You have to wonder what the outcome might have been if Barmes had fielded the ball cleanly in the sixth and Flaherty missed the web-gem catch in the seventh; even slugfests sometimes turn on defense. Another thing that it may be time to consider is using Lincoln full time from the pen, where his fastball/curve combo works better without showing it a couple of times through the opponent's lineup, rather than as a swingman. Oh, and maybe rethink using Pedro against lefties while he's in his funk; Chen K'ed him twice.
Kevi Correia is on the hill tomorrow against perhaps Brian Matusz, who was scheduled. Matusz bunted a ball off his beak yesterday, ala AJ Burnett. It's just a bruise, not a break, but he's questionable for the start.
- The Orioles were 5-for-8 against Brad Lincoln with two outs tonight. That's not exactly finishing out innings.
- After more than a year away due to concussion-related symptoms, Orioles second baseman Brian Roberts returned to action tonight and went 3-for-4 with a sacrifice fly.
- Chris Leroux tossed another goose egg during his Indy rehab, going a frame with a beaned batter.
- Rick VandenHurk threw seven shutout innings for Indy. The free agent, who has worked parts of five MLB seasons with Florida and Baltimore, is 4-0 with a 1.14 ERA.
- Whatever OF Robbie Grossman did, he's finally served his time and turned the page. He was benched for a week, but is back in the Altoona lineup tonight.
- Cory Giger of the Altoona Mirror tweeted that the Pirates' back burner young gun, 17 year old RHP Luis Heredia, will start the year at State College after spending last season in the rookie GCL. SC plays in a mainly college league and is quite a jump for the youngster. He'll join 18 year old high school catcher and second round pick Wyatt Mathisen there, forming a Bucco battery on the fast track.

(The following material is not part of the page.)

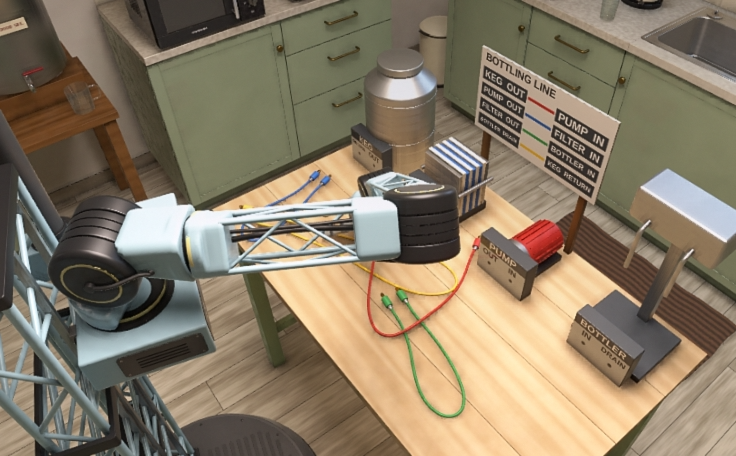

- Steve Pearce has caught on with the O's. Since coming aboard, he's started five games, all in the outfield, and is hitting .235. He started tonight and went 1-for-4.
- OF Brandon Moss was called up recently by the As, and hit his second home run tonight. He has three hits in six games, and two have gone yard.
- The day in baseball history: In 1939, the National Baseball Hall of Fame and Museum was dedicated at Cooperstown, N.Y.